O câncer como um problema de atenção primária
Maira Caleffi
A Cobertura Universal de Saúde é o sistema mais justo que existe para garantir que todos os indivíduos e comunidades recebam os serviços de saúde necessários, sem que isso comprometa sua situação financeira. Apesar de não ser um sistema utilizado no mundo todo, tem se tornado pauta de muitas discussões entre líderes mundiais e ganhado força nos últimos anos face à iniquidade vigente atualmente.
O Brasil é um dos países que conta com um modelo de cobertura universal – saúde pública para todos, sem descriminações. O Sistema Único de Saúde (SUS) é um importante alicerce à população, pois fornece acesso universal a este direito fundamental garantido pela Constituição de 1988. É preocupante porém, ver o aumento da demanda por atendimento em saúde pública e o sub financiamento do setor. Apesar de importantes serviços de saúde serem prestados, encontramos grande fragilidades na área de câncer que comprometem – e muito – a vida de pessoas.
Os dados não mentem: o mais recente relatório do Tribunal de Contas da União (TCU) revelou que pacientes podem esperar até 200 dias para conseguir o diagnóstico da doença no SUS. São quase sete inaceitáveis meses de espera. Num período tão longo assim, o câncer se desenvolve e a pessoa acometida pela neoplasia vai perdendo suas chances de cura.
As lacunas encontradas pelo TCU são as mais diversas e vão desde a demora no agendamento da primeira consulta com o especialista, até o acesso aos exames e biópsias, o atraso nos resultados, e o retorno ao médico para confirmar o diagnóstico. O percentual de pacientes que recebem a confirmação diagnóstica apenas quando o câncer já está em estágio avançado é preocupante e tem crescido nos últimos anos: em 2013, eram 53% e, neste ano, já são 56%.

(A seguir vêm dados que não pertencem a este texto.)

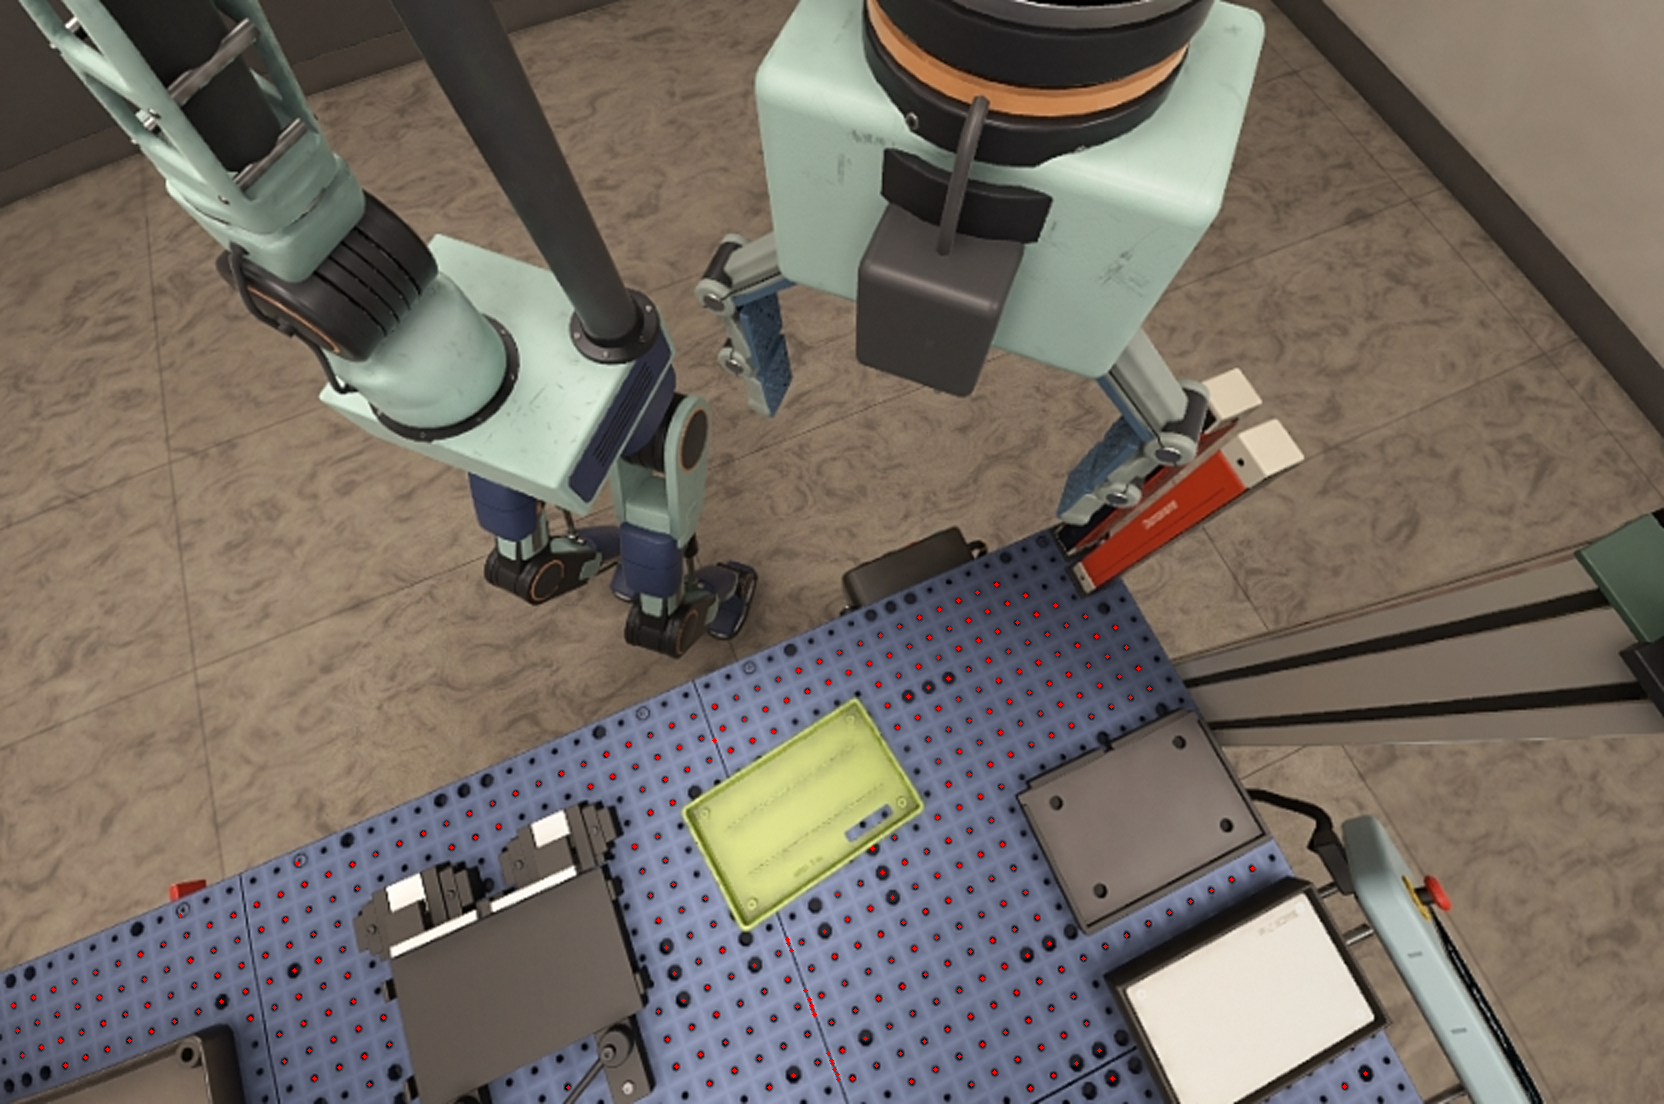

No Brasil, o câncer é ainda um tema tratado como de “alta complexidade”, ou seja, não faz parte das políticas públicas da atenção primária, no entanto, o câncer é a segunda principal causa de mortalidade no planeta e precisa, com urgência, se tornar um problema da Atenção Básica (ou Primária) de Saúde. Não há país no mundo que esteja preparado para os impactos que a doença pode causar se continuarmos diagnosticando tardiamente – não somente em termos sociais, mas também econômicos – e é por isso que essa discussão precisa transpor quaisquer barreiras e fronteiras.
Estamos nos unindo a outros players da saúde mundial para discutir o que é necessário fazer para que o câncer seja realmente priorizado em um contexto de Cobertura Universal de Saúde. O painel “Câncer, inequidades de cuidados e o papel da Cobertura Universal de Saúde” realizado em Nova York, simultaneamente à 74ª Conferência Geral da Organização das Nações Unidas (ONU), trata disso.

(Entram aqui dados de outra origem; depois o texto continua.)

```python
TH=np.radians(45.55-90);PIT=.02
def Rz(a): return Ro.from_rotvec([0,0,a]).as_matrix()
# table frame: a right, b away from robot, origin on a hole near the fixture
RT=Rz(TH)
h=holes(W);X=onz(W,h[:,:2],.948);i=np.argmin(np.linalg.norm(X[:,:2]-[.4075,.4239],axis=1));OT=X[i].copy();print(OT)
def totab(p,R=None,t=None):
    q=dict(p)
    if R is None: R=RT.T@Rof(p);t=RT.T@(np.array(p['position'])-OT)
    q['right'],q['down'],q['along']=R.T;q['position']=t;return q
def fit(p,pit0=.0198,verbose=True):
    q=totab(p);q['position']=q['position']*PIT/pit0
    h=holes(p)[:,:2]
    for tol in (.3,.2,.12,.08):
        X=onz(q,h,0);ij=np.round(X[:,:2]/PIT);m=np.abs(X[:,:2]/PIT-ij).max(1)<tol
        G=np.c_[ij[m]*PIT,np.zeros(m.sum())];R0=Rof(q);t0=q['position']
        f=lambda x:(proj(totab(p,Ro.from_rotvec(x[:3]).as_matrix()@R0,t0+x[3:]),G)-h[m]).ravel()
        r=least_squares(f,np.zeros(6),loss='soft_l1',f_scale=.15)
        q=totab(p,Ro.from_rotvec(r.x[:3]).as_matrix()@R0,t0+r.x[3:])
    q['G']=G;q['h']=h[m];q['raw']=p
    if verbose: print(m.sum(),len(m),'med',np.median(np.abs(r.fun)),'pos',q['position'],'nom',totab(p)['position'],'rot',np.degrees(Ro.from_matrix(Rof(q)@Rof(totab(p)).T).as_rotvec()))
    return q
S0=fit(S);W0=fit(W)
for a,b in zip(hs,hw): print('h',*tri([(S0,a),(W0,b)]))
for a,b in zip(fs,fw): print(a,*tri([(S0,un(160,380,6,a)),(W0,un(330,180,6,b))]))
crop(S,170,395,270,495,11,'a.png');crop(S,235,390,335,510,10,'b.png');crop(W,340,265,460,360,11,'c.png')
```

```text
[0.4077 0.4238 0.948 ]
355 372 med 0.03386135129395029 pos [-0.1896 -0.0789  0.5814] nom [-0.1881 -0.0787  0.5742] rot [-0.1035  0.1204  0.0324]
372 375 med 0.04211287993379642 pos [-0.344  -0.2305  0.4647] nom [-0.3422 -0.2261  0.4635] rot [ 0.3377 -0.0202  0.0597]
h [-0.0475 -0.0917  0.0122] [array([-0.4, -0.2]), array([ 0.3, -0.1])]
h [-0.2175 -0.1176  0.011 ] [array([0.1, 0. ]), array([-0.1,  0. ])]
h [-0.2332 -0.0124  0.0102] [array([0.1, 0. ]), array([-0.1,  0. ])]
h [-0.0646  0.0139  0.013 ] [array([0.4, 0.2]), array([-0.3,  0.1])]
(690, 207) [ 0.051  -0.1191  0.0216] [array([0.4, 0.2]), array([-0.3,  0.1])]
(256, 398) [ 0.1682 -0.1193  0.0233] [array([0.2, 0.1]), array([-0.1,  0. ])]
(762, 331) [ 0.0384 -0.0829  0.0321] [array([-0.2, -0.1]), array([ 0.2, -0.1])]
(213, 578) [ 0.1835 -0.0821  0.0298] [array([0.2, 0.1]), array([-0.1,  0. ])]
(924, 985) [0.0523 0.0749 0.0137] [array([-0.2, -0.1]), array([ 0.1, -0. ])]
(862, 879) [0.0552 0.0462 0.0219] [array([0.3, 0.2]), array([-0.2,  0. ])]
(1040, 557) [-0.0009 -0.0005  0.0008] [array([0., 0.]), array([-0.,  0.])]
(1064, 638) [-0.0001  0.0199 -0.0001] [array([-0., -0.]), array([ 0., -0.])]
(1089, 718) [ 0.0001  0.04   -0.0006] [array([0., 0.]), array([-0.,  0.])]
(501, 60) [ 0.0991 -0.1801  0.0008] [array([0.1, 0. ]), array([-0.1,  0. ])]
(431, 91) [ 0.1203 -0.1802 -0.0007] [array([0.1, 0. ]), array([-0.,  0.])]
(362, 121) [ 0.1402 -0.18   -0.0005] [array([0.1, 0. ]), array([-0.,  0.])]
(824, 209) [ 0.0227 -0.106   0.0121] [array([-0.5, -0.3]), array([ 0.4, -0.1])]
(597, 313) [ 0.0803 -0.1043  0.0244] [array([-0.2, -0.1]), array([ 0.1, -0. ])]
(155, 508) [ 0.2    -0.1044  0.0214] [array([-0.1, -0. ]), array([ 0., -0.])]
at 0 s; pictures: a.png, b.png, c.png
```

Para que os pacientes tenham suas vozes ouvidas, é mandatório abrir o diálogo, ter mais transparência e não somente buscar soluções, mas fazer tudo o que está em nosso alcance para encontrá-las. Precisamos criar modelos de saúde eficientes, adaptados a cada realidade, que possam reduzir o impacto do câncer no mundo.

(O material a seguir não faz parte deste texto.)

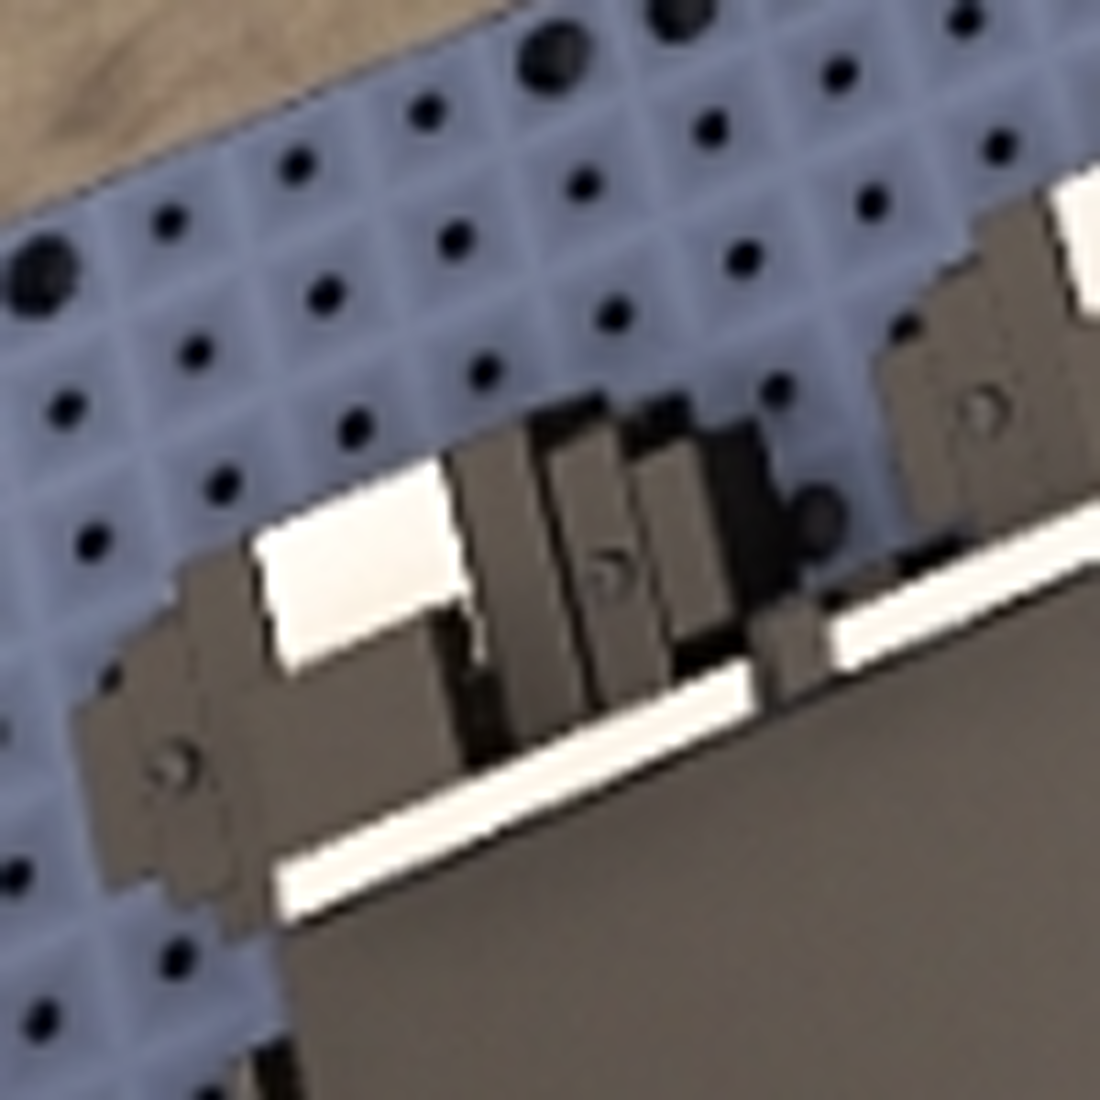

Vidas estão sendo perdidas enquanto pensamos e discutimos, por isso é necessário agir rápido. Precisamos colocar o câncer na vanguarda da cobertura universal de saúde para que possamos não somente mudar as tristes estatísticas de alta mortalidade mas a própria realidade desafiadora vivida pelo paciente que está com o diagnóstico de câncer atualmente.
*Maira Caleffi é médica Mastologista, presidente voluntária da FEMAMA (Federação Brasileira de Instituições Filantrópicas de Apoio à Saúde da Mama) e Chefe do Serviço de Mastologia do Hospital Moinhos de Vento em Porto Alegre.